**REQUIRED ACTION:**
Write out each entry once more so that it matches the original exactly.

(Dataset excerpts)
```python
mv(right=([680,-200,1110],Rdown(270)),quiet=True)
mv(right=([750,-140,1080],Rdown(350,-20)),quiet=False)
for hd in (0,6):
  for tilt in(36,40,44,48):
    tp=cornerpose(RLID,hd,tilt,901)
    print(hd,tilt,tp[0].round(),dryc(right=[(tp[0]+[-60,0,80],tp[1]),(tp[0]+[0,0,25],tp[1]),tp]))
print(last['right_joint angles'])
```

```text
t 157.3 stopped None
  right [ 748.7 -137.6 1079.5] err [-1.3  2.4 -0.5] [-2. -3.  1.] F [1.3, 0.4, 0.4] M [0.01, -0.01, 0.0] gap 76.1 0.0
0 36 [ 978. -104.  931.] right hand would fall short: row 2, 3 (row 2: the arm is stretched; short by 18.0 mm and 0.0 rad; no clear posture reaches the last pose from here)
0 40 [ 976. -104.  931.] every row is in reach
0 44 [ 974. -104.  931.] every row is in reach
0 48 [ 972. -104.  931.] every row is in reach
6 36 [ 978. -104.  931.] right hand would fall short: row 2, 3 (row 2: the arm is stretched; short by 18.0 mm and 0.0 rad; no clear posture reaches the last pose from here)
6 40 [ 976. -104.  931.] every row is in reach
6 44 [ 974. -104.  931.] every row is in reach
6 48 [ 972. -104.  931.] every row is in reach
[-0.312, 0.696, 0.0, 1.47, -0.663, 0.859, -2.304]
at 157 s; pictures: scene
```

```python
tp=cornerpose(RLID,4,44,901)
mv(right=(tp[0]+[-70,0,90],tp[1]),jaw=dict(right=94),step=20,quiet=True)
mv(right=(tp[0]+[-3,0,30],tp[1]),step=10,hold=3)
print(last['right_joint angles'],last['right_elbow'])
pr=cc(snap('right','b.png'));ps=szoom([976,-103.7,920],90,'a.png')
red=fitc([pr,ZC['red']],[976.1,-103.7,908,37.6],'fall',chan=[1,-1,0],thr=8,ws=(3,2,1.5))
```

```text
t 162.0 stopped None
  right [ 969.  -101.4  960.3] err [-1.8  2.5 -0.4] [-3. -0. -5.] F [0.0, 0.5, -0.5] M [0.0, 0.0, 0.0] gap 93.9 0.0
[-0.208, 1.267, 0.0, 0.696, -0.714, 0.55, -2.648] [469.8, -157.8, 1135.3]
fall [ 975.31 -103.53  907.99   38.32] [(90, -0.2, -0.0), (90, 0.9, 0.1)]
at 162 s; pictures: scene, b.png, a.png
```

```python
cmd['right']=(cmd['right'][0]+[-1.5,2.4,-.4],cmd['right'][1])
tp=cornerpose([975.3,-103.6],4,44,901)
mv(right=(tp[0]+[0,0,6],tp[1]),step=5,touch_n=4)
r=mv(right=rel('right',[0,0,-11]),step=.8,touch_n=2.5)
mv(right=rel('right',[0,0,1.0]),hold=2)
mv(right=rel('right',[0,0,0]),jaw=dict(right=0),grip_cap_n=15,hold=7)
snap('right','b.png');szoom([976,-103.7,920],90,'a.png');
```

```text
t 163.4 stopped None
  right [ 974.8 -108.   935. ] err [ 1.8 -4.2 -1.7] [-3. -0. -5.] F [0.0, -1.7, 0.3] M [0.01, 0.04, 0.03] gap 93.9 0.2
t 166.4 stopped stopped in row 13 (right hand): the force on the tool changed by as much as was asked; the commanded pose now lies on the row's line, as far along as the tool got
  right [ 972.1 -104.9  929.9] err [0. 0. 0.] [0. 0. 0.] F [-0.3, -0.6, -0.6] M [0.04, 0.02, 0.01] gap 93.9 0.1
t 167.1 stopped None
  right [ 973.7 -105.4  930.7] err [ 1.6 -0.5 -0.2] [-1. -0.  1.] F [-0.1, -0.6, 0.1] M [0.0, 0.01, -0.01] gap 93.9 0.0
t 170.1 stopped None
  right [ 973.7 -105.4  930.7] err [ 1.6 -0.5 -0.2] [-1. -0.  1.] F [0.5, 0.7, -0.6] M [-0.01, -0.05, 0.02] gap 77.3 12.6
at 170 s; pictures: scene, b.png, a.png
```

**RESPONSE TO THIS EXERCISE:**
```python
mv(right=([680,-200,1110],Rdown(270)),quiet=True)
mv(right=([750,-140,1080],Rdown(350,-20)),quiet=False)
for hd in (0,6):
  for tilt in(36,40,44,48):
    tp=cornerpose(RLID,hd,tilt,901)
    print(hd,tilt,tp[0].round(),dryc(right=[(tp[0]+[-60,0,80],tp[1]),(tp[0]+[0,0,25],tp[1]),tp]))
print(last['right_joint angles'])
```

```text
t 157.3 stopped None
  right [ 748.7 -137.6 1079.5] err [-1.3  2.4 -0.5] [-2. -3.  1.] F [1.3, 0.4, 0.4] M [0.01, -0.01, 0.0] gap 76.1 0.0
0 36 [ 978. -104.  931.] right hand would fall short: row 2, 3 (row 2: the arm is stretched; short by 18.0 mm and 0.0 rad; no clear posture reaches the last pose from here)
0 40 [ 976. -104.  931.] every row is in reach
0 44 [ 974. -104.  931.] every row is in reach
0 48 [ 972. -104.  931.] every row is in reach
6 36 [ 978. -104.  931.] right hand would fall short: row 2, 3 (row 2: the arm is stretched; short by 18.0 mm and 0.0 rad; no clear posture reaches the last pose from here)
6 40 [ 976. -104.  931.] every row is in reach
6 44 [ 974. -104.  931.] every row is in reach
6 48 [ 972. -104.  931.] every row is in reach
[-0.312, 0.696, 0.0, 1.47, -0.663, 0.859, -2.304]
at 157 s; pictures: scene
```

```python
tp=cornerpose(RLID,4,44,901)
mv(right=(tp[0]+[-70,0,90],tp[1]),jaw=dict(right=94),step=20,quiet=True)
mv(right=(tp[0]+[-3,0,30],tp[1]),step=10,hold=3)
print(last['right_joint angles'],last['right_elbow'])
pr=cc(snap('right','b.png'));ps=szoom([976,-103.7,920],90,'a.png')
red=fitc([pr,ZC['red']],[976.1,-103.7,908,37.6],'fall',chan=[1,-1,0],thr=8,ws=(3,2,1.5))
```

```text
t 162.0 stopped None
  right [ 969.  -101.4  960.3] err [-1.8  2.5 -0.4] [-3. -0. -5.] F [0.0, 0.5, -0.5] M [0.0, 0.0, 0.0] gap 93.9 0.0
[-0.208, 1.267, 0.0, 0.696, -0.714, 0.55, -2.648] [469.8, -157.8, 1135.3]
fall [ 975.31 -103.53  907.99   38.32] [(90, -0.2, -0.0), (90, 0.9, 0.1)]
at 162 s; pictures: scene, b.png, a.png
```

```python
cmd['right']=(cmd['right'][0]+[-1.5,2.4,-.4],cmd['right'][1])
tp=cornerpose([975.3,-103.6],4,44,901)
mv(right=(tp[0]+[0,0,6],tp[1]),step=5,touch_n=4)
r=mv(right=rel('right',[0,0,-11]),step=.8,touch_n=2.5)
mv(right=rel('right',[0,0,1.0]),hold=2)
mv(right=rel('right',[0,0,0]),jaw=dict(right=0),grip_cap_n=15,hold=7)
snap('right','b.png');szoom([976,-103.7,920],90,'a.png');
```

```text
t 163.4 stopped None
  right [ 974.8 -108.   935. ] err [ 1.8 -4.2 -1.7] [-3. -0. -5.] F [0.0, -1.7, 0.3] M [0.01, 0.04, 0.03] gap 93.9 0.2
t 166.4 stopped stopped in row 13 (right hand): the force on the tool changed by as much as was asked; the commanded pose now lies on the row's line, as far along as the tool got
  right [ 972.1 -104.9  929.9] err [0. 0. 0.] [0. 0. 0.] F [-0.3, -0.6, -0.6] M [0.04, 0.02, 0.01] gap 93.9 0.1
t 167.1 stopped None
  right [ 973.7 -105.4  930.7] err [ 1.6 -0.5 -0.2] [-1. -0.  1.] F [-0.1, -0.6, 0.1] M [0.0, 0.01, -0.01] gap 93.9 0.0
t 170.1 stopped None
  right [ 973.7 -105.4  930.7] err [ 1.6 -0.5 -0.2] [-1. -0.  1.] F [0.5, 0.7, -0.6] M [-0.01, -0.05, 0.02] gap 77.3 12.6
at 170 s; pictures: scene, b.png, a.png
```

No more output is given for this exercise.